I’ve been thinking that outcome-based systems could spread to different parts of the economy. Back in the day, companies paid employees by the hour, week, or month, and freelancers or contractors got project-based fees. That setup always raised the question, “Are they worth this much?”—leading to attempts to measure work quality and quantity through hours, performance, reviews, and so on.
Quantifying human work digitally is tricky, but AI agents run on computers and log their actions, making it easy to measure. So as agents grow, I bet we’ll see more outcome-based trends.
The next big thing in 2025 will be…
This post gathers predictions for 2025 from folks across industries. The AI stuff isn’t much different from what we heard 1-2 years ago, but 2025 feels like the year it’ll really hit as tangible results.
Sam Altman on Choosing Projects, Creating Value, and Finding Purpose
It’s way too easy to get lost in work and miss what you’re actually accomplishing. I’ve heard this from so many people: ‘I thought I was crushing it, churning out stuff for 10 years, but looking back, it was totally the wrong path.’ That hits me hard every time.

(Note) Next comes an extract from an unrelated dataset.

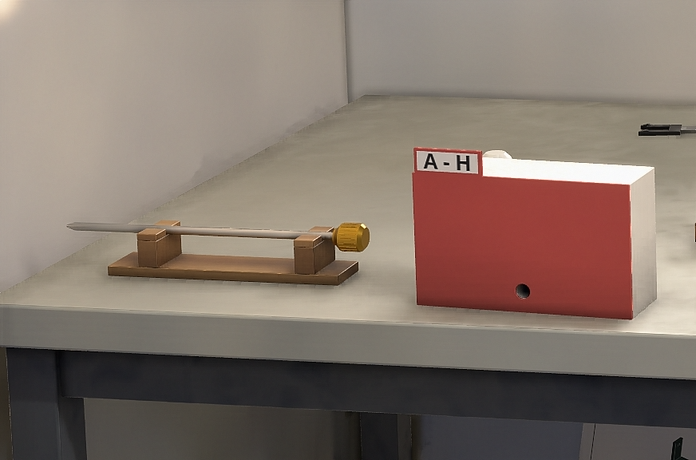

You’ve got to focus, sure, but after a stretch, step back and ask, ‘Am I on the right track?’ Don’t fall into the trap of those typical 21-22-year-old Silicon Valley dropouts who swear they’ll fix the world in three months, then bail to the next thing when it doesn’t pan out. That’s a mess too.
Finding that balance is tough, but checking in regularly on whether you’re doing meaningful work—and over the right timeframe—is critical.
To avoid long-term missteps, you’ve got to periodically confirm you’re on the right path—otherwise, it’s easy to drift. Our mental energy is limited, so it’s got to go toward what matters.
I finished Siddhartha last week. It clicked that enlightenment doesn’t come from just hearing or seeing—it’s through doing and living it. Also, when someone dies, they turn to dirt, trees grow from that dirt, people or animals eat the fruit, die, and it loops forever. Everything’s connected, helping each other out in this endless cycle. That really resonated. It’s a book packed with life lessons I’ll probably read again and again. But it also says even these lessons aren’t “real”—you’ll keep stumbling and falling to truly learn down the road.